Monday, October 18, 2010

October 17 Cross Crusade: Equestrian Center, Wilsonville


It was awful, to begin with. There was no rain, it was warm, people were happy and, worse, agreeable. By all accounts, these conditions are difficult for the vast talent portfolio of Yard Sale CX, of which I'm YSCX XL. Under normal conditions (soaked to the soul and cold to the marrow), YSCX thrives. By thrive, I mean, of course, shows up. Under these wonderfully inclement conditions, we'd typically only have to compete with the heartiest ilk--the bearded, the tattooed and the men.

A brief synapses of what went right/wrong.
Sarah won the Women B class, simply by coming out of nowhere and sandbagging her classification. This is a brilliant strategy that I've thought we could all deploy except for the facts, that we're no longer "out of nowhere" --if you don't know YSCX, you don't know shit-- and that the Russian judges who run this operation haven't created categories so shitty that we could legitimately (or illegitimately) dominate.

What they've left us with is an unreasonably early starting gun for the old and slow categories, virtually pushing us over a ledge to gruesome humiliation among the young and fast.
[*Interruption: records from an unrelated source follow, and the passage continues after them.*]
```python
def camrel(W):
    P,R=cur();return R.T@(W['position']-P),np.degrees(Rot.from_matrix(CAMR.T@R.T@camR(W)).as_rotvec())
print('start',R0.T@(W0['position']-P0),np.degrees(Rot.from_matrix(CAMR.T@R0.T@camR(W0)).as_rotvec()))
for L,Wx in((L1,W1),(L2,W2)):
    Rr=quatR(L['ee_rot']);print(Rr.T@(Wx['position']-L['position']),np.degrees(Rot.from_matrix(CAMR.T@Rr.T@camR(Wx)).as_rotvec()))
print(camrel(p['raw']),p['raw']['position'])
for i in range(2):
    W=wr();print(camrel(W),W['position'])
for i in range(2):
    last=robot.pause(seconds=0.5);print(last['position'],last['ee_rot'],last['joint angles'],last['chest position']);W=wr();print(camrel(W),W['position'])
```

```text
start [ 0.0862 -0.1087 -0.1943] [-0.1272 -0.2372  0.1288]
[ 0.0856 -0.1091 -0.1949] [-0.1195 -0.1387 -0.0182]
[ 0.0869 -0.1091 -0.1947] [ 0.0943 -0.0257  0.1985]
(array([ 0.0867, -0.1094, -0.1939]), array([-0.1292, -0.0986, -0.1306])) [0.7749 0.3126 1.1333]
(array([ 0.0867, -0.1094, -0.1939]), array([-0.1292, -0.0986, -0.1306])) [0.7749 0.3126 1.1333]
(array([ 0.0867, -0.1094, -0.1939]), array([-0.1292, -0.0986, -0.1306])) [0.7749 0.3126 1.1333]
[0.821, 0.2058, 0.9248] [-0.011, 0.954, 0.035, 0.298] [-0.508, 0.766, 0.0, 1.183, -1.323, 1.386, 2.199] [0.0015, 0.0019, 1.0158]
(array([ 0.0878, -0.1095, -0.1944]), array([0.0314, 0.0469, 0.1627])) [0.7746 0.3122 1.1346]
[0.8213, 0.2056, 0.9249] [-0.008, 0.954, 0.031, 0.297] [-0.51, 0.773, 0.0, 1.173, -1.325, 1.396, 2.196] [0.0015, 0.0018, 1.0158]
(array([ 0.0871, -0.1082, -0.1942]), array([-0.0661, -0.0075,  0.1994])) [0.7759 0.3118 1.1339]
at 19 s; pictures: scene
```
With tens of minutes of training this year, God bless, I was able dig deep and do what Phil Liggett called, "turn himself inside out," when referring to the Herculean effort of Tour cyclist and my eating coach, Andy Schleck, in the 2010 race.


In any case, I felt myself and felt myself growing stronger more confident through the first 500 meters of the race. Someone who's never
studied geography, cartography or even looked at a map, however, plotted hills into this race course, and more than one. You can say a lot about the Russian judges who run the Cross Crusade operations, but double the negative of these observations for the course setters. If I could figure out how to drop in another photo here, you'd see the determined anguish that I conjured to get through that lap and other like it, but these others being progressively slower.

At the end of the day, I finished a respectable 80th out of a field of 89, plus seven DNF, which, I assume, means they're from East Germany. But to legitimately outpace nine Americans and seven East Germans, who, we all know have a reputation for doping, speaks volumes of velocity.

I'll post more photos as soon as I read the manual on this blog site. These photos will show, beyond the shadow of a doubt, shadows and doubt.